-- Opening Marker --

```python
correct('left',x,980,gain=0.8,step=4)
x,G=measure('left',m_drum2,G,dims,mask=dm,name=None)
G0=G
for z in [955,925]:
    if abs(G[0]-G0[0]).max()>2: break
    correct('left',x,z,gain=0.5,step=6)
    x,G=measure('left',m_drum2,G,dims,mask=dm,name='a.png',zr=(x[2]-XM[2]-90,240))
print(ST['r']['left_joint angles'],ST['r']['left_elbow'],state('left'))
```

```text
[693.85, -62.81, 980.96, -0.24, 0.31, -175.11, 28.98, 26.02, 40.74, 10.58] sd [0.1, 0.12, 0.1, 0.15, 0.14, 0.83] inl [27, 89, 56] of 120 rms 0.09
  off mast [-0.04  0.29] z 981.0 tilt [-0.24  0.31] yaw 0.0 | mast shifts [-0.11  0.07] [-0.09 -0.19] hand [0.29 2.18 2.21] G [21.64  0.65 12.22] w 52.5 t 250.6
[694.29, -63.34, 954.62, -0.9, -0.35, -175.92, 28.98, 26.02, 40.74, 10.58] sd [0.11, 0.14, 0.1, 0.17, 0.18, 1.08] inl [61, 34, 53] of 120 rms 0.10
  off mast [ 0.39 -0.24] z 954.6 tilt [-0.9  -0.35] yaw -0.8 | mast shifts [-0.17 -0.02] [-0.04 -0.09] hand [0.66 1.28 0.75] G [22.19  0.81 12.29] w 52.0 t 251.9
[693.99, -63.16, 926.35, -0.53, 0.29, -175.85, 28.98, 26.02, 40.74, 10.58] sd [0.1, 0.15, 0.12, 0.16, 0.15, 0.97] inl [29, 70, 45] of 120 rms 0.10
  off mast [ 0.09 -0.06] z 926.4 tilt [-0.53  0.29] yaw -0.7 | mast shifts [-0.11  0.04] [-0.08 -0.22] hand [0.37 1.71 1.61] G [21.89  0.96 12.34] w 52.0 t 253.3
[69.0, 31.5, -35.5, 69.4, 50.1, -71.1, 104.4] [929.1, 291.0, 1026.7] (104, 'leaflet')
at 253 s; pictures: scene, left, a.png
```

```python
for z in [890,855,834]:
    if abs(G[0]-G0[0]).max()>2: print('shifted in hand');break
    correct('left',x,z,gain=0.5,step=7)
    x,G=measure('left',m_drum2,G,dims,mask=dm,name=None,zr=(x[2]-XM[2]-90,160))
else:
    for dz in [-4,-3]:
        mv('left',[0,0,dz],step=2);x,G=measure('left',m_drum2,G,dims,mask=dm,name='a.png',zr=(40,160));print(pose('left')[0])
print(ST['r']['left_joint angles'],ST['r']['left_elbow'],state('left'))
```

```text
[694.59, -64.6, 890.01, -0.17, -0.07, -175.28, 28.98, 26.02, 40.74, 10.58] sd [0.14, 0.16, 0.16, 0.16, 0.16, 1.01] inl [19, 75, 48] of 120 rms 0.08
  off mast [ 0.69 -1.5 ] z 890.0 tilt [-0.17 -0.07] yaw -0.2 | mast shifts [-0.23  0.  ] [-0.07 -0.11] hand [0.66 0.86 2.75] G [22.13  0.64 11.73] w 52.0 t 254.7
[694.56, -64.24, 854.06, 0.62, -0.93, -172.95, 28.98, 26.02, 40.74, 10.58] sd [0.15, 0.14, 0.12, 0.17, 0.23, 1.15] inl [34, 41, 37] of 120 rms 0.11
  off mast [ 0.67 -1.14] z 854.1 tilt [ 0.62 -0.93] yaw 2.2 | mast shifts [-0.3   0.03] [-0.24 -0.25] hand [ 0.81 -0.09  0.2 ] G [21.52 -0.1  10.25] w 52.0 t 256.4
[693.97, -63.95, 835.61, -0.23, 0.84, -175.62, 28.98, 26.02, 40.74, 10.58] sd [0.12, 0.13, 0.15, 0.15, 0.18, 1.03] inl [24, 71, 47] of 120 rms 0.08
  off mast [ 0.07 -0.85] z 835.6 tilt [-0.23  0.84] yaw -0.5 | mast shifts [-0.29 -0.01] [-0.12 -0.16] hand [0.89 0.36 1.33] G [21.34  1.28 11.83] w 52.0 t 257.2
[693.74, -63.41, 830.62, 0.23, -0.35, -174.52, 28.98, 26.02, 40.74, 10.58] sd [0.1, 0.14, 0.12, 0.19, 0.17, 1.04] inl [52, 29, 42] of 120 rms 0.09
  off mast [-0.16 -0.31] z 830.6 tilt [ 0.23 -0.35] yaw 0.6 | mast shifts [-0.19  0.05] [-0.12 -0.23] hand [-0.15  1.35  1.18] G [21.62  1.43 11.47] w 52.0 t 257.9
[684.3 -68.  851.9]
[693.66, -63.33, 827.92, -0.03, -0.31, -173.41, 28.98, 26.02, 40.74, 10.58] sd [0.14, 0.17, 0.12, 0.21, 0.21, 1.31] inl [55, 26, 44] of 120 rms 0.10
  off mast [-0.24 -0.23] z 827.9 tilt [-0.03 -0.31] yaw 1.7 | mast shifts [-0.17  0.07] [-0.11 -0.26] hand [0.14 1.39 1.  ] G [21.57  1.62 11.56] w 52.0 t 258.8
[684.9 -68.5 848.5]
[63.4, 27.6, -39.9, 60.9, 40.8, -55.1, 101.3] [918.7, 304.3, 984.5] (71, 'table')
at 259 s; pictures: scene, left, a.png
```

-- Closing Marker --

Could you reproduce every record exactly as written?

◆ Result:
```python
correct('left',x,980,gain=0.8,step=4)
x,G=measure('left',m_drum2,G,dims,mask=dm,name=None)
G0=G
for z in [955,925]:
    if abs(G[0]-G0[0]).max()>2: break
    correct('left',x,z,gain=0.5,step=6)
    x,G=measure('left',m_drum2,G,dims,mask=dm,name='a.png',zr=(x[2]-XM[2]-90,240))
print(ST['r']['left_joint angles'],ST['r']['left_elbow'],state('left'))
```

```text
[693.85, -62.81, 980.96, -0.24, 0.31, -175.11, 28.98, 26.02, 40.74, 10.58] sd [0.1, 0.12, 0.1, 0.15, 0.14, 0.83] inl [27, 89, 56] of 120 rms 0.09
  off mast [-0.04  0.29] z 981.0 tilt [-0.24  0.31] yaw 0.0 | mast shifts [-0.11  0.07] [-0.09 -0.19] hand [0.29 2.18 2.21] G [21.64  0.65 12.22] w 52.5 t 250.6
[694.29, -63.34, 954.62, -0.9, -0.35, -175.92, 28.98, 26.02, 40.74, 10.58] sd [0.11, 0.14, 0.1, 0.17, 0.18, 1.08] inl [61, 34, 53] of 120 rms 0.10
  off mast [ 0.39 -0.24] z 954.6 tilt [-0.9  -0.35] yaw -0.8 | mast shifts [-0.17 -0.02] [-0.04 -0.09] hand [0.66 1.28 0.75] G [22.19  0.81 12.29] w 52.0 t 251.9
[693.99, -63.16, 926.35, -0.53, 0.29, -175.85, 28.98, 26.02, 40.74, 10.58] sd [0.1, 0.15, 0.12, 0.16, 0.15, 0.97] inl [29, 70, 45] of 120 rms 0.10
  off mast [ 0.09 -0.06] z 926.4 tilt [-0.53  0.29] yaw -0.7 | mast shifts [-0.11  0.04] [-0.08 -0.22] hand [0.37 1.71 1.61] G [21.89  0.96 12.34] w 52.0 t 253.3
[69.0, 31.5, -35.5, 69.4, 50.1, -71.1, 104.4] [929.1, 291.0, 1026.7] (104, 'leaflet')
at 253 s; pictures: scene, left, a.png
```

```python
for z in [890,855,834]:
    if abs(G[0]-G0[0]).max()>2: print('shifted in hand');break
    correct('left',x,z,gain=0.5,step=7)
    x,G=measure('left',m_drum2,G,dims,mask=dm,name=None,zr=(x[2]-XM[2]-90,160))
else:
    for dz in [-4,-3]:
        mv('left',[0,0,dz],step=2);x,G=measure('left',m_drum2,G,dims,mask=dm,name='a.png',zr=(40,160));print(pose('left')[0])
print(ST['r']['left_joint angles'],ST['r']['left_elbow'],state('left'))
```

```text
[694.59, -64.6, 890.01, -0.17, -0.07, -175.28, 28.98, 26.02, 40.74, 10.58] sd [0.14, 0.16, 0.16, 0.16, 0.16, 1.01] inl [19, 75, 48] of 120 rms 0.08
  off mast [ 0.69 -1.5 ] z 890.0 tilt [-0.17 -0.07] yaw -0.2 | mast shifts [-0.23  0.  ] [-0.07 -0.11] hand [0.66 0.86 2.75] G [22.13  0.64 11.73] w 52.0 t 254.7
[694.56, -64.24, 854.06, 0.62, -0.93, -172.95, 28.98, 26.02, 40.74, 10.58] sd [0.15, 0.14, 0.12, 0.17, 0.23, 1.15] inl [34, 41, 37] of 120 rms 0.11
  off mast [ 0.67 -1.14] z 854.1 tilt [ 0.62 -0.93] yaw 2.2 | mast shifts [-0.3   0.03] [-0.24 -0.25] hand [ 0.81 -0.09  0.2 ] G [21.52 -0.1  10.25] w 52.0 t 256.4
[693.97, -63.95, 835.61, -0.23, 0.84, -175.62, 28.98, 26.02, 40.74, 10.58] sd [0.12, 0.13, 0.15, 0.15, 0.18, 1.03] inl [24, 71, 47] of 120 rms 0.08
  off mast [ 0.07 -0.85] z 835.6 tilt [-0.23  0.84] yaw -0.5 | mast shifts [-0.29 -0.01] [-0.12 -0.16] hand [0.89 0.36 1.33] G [21.34  1.28 11.83] w 52.0 t 257.2
[693.74, -63.41, 830.62, 0.23, -0.35, -174.52, 28.98, 26.02, 40.74, 10.58] sd [0.1, 0.14, 0.12, 0.19, 0.17, 1.04] inl [52, 29, 42] of 120 rms 0.09
  off mast [-0.16 -0.31] z 830.6 tilt [ 0.23 -0.35] yaw 0.6 | mast shifts [-0.19  0.05] [-0.12 -0.23] hand [-0.15  1.35  1.18] G [21.62  1.43 11.47] w 52.0 t 257.9
[684.3 -68.  851.9]
[693.66, -63.33, 827.92, -0.03, -0.31, -173.41, 28.98, 26.02, 40.74, 10.58] sd [0.14, 0.17, 0.12, 0.21, 0.21, 1.31] inl [55, 26, 44] of 120 rms 0.10
  off mast [-0.24 -0.23] z 827.9 tilt [-0.03 -0.31] yaw 1.7 | mast shifts [-0.17  0.07] [-0.11 -0.26] hand [0.14 1.39 1.  ] G [21.57  1.62 11.56] w 52.0 t 258.8
[684.9 -68.5 848.5]
[63.4, 27.6, -39.9, 60.9, 40.8, -55.1, 101.3] [918.7, 304.3, 984.5] (71, 'table')
at 259 s; pictures: scene, left, a.png
```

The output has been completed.